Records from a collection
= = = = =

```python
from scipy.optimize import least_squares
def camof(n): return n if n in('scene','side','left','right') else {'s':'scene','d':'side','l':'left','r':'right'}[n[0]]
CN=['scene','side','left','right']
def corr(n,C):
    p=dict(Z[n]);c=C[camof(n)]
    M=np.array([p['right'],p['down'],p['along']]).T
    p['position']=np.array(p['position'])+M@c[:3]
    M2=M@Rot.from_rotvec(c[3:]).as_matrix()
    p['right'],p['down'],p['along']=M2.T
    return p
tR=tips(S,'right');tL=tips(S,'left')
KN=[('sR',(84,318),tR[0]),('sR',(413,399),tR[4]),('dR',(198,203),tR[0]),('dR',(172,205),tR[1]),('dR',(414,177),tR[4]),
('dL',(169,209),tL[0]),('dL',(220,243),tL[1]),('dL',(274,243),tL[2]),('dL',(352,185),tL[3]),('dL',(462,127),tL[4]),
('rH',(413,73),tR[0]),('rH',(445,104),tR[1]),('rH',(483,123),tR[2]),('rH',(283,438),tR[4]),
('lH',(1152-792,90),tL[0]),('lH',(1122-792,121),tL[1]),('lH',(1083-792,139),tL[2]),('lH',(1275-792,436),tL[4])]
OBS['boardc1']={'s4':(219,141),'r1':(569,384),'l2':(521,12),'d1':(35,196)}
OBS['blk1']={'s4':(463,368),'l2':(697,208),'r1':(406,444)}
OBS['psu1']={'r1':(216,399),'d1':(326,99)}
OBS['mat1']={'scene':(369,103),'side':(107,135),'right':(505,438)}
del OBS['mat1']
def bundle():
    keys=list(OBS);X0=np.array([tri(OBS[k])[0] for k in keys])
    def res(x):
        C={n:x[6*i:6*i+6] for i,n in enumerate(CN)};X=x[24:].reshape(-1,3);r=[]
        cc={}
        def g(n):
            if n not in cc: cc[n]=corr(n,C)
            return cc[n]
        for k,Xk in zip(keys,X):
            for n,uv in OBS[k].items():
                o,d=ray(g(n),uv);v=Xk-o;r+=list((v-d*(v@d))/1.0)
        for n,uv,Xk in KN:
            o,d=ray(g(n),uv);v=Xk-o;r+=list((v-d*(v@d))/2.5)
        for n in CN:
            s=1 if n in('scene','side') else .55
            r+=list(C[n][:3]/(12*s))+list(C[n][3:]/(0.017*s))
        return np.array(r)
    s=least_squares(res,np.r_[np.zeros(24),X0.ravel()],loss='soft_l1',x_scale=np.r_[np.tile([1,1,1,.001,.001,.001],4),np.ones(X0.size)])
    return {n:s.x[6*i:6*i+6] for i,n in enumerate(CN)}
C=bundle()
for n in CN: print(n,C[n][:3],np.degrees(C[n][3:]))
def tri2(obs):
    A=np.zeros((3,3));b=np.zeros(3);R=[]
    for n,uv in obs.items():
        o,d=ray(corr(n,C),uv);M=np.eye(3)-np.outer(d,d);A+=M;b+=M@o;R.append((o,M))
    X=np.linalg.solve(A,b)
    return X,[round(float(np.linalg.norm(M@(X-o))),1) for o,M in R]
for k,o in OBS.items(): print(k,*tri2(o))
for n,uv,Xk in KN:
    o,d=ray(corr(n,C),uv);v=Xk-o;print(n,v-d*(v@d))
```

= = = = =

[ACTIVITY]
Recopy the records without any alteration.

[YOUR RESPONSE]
```python
from scipy.optimize import least_squares
def camof(n): return n if n in('scene','side','left','right') else {'s':'scene','d':'side','l':'left','r':'right'}[n[0]]
CN=['scene','side','left','right']
def corr(n,C):
    p=dict(Z[n]);c=C[camof(n)]
    M=np.array([p['right'],p['down'],p['along']]).T
    p['position']=np.array(p['position'])+M@c[:3]
    M2=M@Rot.from_rotvec(c[3:]).as_matrix()
    p['right'],p['down'],p['along']=M2.T
    return p
tR=tips(S,'right');tL=tips(S,'left')
KN=[('sR',(84,318),tR[0]),('sR',(413,399),tR[4]),('dR',(198,203),tR[0]),('dR',(172,205),tR[1]),('dR',(414,177),tR[4]),
('dL',(169,209),tL[0]),('dL',(220,243),tL[1]),('dL',(274,243),tL[2]),('dL',(352,185),tL[3]),('dL',(462,127),tL[4]),
('rH',(413,73),tR[0]),('rH',(445,104),tR[1]),('rH',(483,123),tR[2]),('rH',(283,438),tR[4]),
('lH',(1152-792,90),tL[0]),('lH',(1122-792,121),tL[1]),('lH',(1083-792,139),tL[2]),('lH',(1275-792,436),tL[4])]
OBS['boardc1']={'s4':(219,141),'r1':(569,384),'l2':(521,12),'d1':(35,196)}
OBS['blk1']={'s4':(463,368),'l2':(697,208),'r1':(406,444)}
OBS['psu1']={'r1':(216,399),'d1':(326,99)}
OBS['mat1']={'scene':(369,103),'side':(107,135),'right':(505,438)}
del OBS['mat1']
def bundle():
    keys=list(OBS);X0=np.array([tri(OBS[k])[0] for k in keys])
    def res(x):
        C={n:x[6*i:6*i+6] for i,n in enumerate(CN)};X=x[24:].reshape(-1,3);r=[]
        cc={}
        def g(n):
            if n not in cc: cc[n]=corr(n,C)
            return cc[n]
        for k,Xk in zip(keys,X):
            for n,uv in OBS[k].items():
                o,d=ray(g(n),uv);v=Xk-o;r+=list((v-d*(v@d))/1.0)
        for n,uv,Xk in KN:
            o,d=ray(g(n),uv);v=Xk-o;r+=list((v-d*(v@d))/2.5)
        for n in CN:
            s=1 if n in('scene','side') else .55
            r+=list(C[n][:3]/(12*s))+list(C[n][3:]/(0.017*s))
        return np.array(r)
    s=least_squares(res,np.r_[np.zeros(24),X0.ravel()],loss='soft_l1',x_scale=np.r_[np.tile([1,1,1,.001,.001,.001],4),np.ones(X0.size)])
    return {n:s.x[6*i:6*i+6] for i,n in enumerate(CN)}
C=bundle()
for n in CN: print(n,C[n][:3],np.degrees(C[n][3:]))
def tri2(obs):
    A=np.zeros((3,3));b=np.zeros(3);R=[]
    for n,uv in obs.items():
        o,d=ray(corr(n,C),uv);M=np.eye(3)-np.outer(d,d);A+=M;b+=M@o;R.append((o,M))
    X=np.linalg.solve(A,b)
    return X,[round(float(np.linalg.norm(M@(X-o))),1) for o,M in R]
for k,o in OBS.items(): print(k,*tri2(o))
for n,uv,Xk in KN:
    o,d=ray(corr(n,C),uv);v=Xk-o;print(n,v-d*(v@d))
```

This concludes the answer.